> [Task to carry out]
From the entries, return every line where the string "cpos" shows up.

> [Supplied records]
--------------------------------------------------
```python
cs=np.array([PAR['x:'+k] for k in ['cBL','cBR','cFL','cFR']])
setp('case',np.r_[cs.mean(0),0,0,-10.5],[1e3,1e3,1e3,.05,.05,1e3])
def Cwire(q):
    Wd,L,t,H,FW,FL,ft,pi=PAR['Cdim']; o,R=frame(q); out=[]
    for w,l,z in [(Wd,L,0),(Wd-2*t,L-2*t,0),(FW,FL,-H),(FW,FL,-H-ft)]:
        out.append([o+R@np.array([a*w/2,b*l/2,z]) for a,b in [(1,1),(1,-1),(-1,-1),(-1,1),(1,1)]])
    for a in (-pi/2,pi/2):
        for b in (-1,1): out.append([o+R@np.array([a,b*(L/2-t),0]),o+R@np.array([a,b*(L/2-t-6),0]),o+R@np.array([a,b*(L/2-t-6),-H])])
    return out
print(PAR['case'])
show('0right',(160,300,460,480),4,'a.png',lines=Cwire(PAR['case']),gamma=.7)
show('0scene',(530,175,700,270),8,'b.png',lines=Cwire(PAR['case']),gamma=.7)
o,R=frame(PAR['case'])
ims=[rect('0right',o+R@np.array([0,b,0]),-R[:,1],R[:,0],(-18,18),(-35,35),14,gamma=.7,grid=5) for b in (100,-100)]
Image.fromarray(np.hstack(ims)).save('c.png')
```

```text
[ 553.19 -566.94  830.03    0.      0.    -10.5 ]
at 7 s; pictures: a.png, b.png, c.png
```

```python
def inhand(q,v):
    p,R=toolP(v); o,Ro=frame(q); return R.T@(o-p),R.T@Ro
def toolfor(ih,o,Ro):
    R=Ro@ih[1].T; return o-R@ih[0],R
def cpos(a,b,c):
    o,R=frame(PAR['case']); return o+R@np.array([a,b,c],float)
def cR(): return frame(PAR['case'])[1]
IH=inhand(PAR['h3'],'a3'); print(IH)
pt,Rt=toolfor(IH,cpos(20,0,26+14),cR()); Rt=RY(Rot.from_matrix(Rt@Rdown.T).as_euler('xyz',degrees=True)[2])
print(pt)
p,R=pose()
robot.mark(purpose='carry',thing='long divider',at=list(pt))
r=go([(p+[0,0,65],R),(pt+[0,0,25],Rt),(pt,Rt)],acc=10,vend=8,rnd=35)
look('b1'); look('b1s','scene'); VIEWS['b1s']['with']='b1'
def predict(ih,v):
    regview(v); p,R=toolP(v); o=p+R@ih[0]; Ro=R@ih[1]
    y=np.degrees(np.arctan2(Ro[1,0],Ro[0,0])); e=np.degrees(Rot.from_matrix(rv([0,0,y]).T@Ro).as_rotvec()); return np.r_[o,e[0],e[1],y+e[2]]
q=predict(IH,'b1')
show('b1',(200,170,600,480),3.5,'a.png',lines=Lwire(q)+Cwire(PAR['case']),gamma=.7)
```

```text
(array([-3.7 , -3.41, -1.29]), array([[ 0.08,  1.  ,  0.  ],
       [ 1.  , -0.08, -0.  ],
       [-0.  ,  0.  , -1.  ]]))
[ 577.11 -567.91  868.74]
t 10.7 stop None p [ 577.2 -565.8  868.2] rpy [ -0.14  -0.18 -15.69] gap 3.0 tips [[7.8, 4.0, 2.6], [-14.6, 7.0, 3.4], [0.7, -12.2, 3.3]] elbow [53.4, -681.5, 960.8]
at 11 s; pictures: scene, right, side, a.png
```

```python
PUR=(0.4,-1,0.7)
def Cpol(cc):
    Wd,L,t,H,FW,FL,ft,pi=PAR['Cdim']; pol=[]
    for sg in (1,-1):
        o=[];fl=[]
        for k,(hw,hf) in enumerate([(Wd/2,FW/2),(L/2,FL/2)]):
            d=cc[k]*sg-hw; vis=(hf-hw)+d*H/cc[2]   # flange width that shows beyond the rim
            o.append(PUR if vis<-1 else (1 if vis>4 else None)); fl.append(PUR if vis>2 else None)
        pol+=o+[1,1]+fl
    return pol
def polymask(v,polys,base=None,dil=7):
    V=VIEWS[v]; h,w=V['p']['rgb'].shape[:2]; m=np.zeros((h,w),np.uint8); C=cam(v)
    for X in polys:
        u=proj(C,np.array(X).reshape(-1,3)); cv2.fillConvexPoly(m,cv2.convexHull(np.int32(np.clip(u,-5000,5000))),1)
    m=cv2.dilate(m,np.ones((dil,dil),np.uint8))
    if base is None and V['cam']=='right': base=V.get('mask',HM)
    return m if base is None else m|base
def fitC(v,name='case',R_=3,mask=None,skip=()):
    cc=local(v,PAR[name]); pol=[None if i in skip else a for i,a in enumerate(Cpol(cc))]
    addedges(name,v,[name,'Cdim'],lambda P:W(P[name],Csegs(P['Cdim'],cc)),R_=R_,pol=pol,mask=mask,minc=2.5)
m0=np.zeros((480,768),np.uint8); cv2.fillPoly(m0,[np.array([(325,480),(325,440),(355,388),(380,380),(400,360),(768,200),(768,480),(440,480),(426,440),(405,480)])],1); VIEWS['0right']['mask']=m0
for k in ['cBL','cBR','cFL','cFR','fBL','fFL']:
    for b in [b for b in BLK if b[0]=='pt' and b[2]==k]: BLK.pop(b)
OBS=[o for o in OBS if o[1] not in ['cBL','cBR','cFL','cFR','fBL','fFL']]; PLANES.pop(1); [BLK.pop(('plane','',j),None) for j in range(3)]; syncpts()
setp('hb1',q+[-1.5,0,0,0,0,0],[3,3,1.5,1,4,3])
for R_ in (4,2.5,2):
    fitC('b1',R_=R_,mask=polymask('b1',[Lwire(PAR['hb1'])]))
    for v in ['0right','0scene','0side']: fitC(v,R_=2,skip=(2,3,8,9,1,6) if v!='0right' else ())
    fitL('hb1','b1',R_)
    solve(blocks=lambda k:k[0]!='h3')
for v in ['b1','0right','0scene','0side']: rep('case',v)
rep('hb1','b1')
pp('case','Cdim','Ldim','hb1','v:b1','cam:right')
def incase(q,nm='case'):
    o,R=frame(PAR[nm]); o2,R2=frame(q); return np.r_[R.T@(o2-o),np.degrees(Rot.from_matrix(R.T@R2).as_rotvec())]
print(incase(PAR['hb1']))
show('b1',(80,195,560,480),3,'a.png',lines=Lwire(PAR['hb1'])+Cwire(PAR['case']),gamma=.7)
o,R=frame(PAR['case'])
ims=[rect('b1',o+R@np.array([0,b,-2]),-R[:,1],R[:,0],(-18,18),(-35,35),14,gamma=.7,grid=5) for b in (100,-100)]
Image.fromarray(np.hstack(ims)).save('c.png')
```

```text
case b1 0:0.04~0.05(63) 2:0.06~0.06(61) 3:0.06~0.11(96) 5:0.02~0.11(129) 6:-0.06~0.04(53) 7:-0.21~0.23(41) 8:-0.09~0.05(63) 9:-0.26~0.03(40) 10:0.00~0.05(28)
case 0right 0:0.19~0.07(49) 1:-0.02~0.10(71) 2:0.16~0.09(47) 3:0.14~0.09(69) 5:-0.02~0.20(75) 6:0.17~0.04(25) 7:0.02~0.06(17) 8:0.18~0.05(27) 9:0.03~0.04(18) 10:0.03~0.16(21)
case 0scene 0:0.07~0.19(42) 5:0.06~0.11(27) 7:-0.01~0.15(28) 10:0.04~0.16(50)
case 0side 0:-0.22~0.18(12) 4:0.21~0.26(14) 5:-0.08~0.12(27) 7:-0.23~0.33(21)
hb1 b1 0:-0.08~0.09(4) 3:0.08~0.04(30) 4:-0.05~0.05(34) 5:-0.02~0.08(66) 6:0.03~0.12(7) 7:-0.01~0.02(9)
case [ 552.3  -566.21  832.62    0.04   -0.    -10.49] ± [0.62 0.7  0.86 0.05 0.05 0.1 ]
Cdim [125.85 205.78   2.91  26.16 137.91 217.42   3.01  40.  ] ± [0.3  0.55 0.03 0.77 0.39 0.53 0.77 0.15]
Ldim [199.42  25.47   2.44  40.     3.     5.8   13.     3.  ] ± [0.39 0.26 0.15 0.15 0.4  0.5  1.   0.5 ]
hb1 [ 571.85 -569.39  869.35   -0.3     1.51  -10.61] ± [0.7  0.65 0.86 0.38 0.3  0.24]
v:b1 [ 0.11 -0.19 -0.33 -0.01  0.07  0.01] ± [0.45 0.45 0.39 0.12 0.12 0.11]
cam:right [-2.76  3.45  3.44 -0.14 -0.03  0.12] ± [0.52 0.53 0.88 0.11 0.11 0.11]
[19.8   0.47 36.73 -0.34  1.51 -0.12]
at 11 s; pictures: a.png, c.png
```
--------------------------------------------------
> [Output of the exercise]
def cpos(a,b,c):
pt,Rt=toolfor(IH,cpos(20,0,26+14),cR()); Rt=RY(Rot.from_matrix(Rt@Rdown.T).as_euler('xyz',degrees=True)[2])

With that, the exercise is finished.